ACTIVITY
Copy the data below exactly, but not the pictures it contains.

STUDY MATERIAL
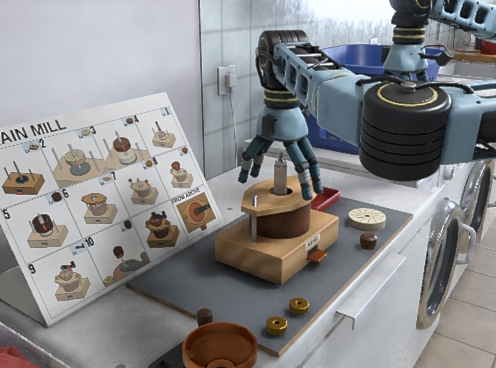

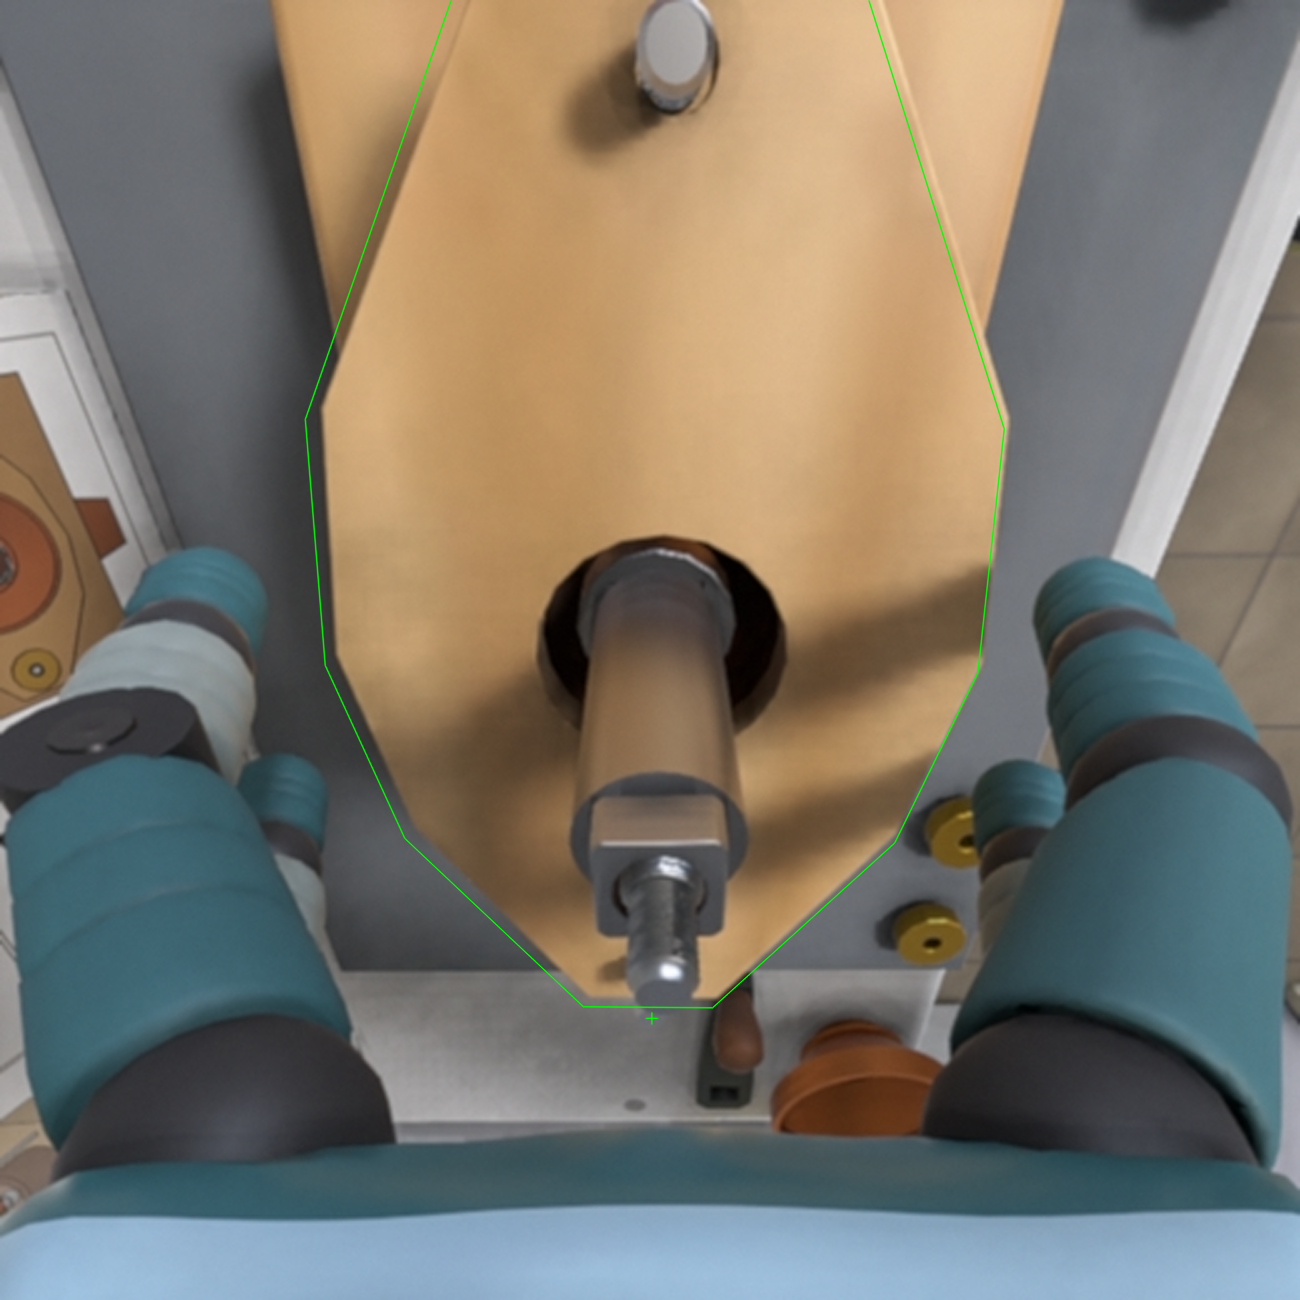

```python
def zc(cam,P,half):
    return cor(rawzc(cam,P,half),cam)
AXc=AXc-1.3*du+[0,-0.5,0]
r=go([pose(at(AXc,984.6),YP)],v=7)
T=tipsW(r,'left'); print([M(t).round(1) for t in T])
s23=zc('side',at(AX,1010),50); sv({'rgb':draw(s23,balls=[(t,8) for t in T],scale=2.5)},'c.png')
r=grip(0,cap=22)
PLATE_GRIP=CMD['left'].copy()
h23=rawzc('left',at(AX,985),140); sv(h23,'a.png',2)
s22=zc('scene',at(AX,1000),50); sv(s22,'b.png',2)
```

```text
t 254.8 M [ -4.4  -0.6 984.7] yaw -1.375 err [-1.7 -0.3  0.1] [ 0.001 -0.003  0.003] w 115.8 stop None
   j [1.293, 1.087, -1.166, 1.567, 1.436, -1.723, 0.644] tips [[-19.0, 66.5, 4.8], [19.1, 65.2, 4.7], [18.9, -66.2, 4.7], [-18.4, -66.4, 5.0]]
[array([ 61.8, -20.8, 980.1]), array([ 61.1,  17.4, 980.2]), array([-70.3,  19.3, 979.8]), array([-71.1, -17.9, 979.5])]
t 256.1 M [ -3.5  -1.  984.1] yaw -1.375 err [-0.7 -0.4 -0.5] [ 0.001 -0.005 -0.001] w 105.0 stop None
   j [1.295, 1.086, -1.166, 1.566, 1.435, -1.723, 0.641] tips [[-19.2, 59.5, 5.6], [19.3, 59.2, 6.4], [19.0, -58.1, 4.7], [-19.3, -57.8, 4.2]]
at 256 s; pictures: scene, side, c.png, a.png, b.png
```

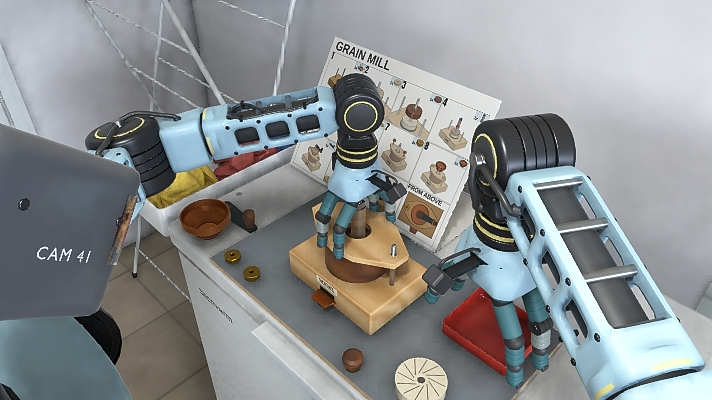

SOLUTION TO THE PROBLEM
```python
def zc(cam,P,half):
    return cor(rawzc(cam,P,half),cam)
AXc=AXc-1.3*du+[0,-0.5,0]
r=go([pose(at(AXc,984.6),YP)],v=7)
T=tipsW(r,'left'); print([M(t).round(1) for t in T])
s23=zc('side',at(AX,1010),50); sv({'rgb':draw(s23,balls=[(t,8) for t in T],scale=2.5)},'c.png')
r=grip(0,cap=22)
PLATE_GRIP=CMD['left'].copy()
h23=rawzc('left',at(AX,985),140); sv(h23,'a.png',2)
s22=zc('scene',at(AX,1000),50); sv(s22,'b.png',2)
```

```text
t 254.8 M [ -4.4  -0.6 984.7] yaw -1.375 err [-1.7 -0.3  0.1] [ 0.001 -0.003  0.003] w 115.8 stop None
   j [1.293, 1.087, -1.166, 1.567, 1.436, -1.723, 0.644] tips [[-19.0, 66.5, 4.8], [19.1, 65.2, 4.7], [18.9, -66.2, 4.7], [-18.4, -66.4, 5.0]]
[array([ 61.8, -20.8, 980.1]), array([ 61.1,  17.4, 980.2]), array([-70.3,  19.3, 979.8]), array([-71.1, -17.9, 979.5])]
t 256.1 M [ -3.5  -1.  984.1] yaw -1.375 err [-0.7 -0.4 -0.5] [ 0.001 -0.005 -0.001] w 105.0 stop None
   j [1.295, 1.086, -1.166, 1.566, 1.435, -1.723, 0.641] tips [[-19.2, 59.5, 5.6], [19.3, 59.2, 6.4], [19.0, -58.1, 4.7], [-19.3, -57.8, 4.2]]
at 256 s; pictures: scene, side, c.png, a.png, b.png
```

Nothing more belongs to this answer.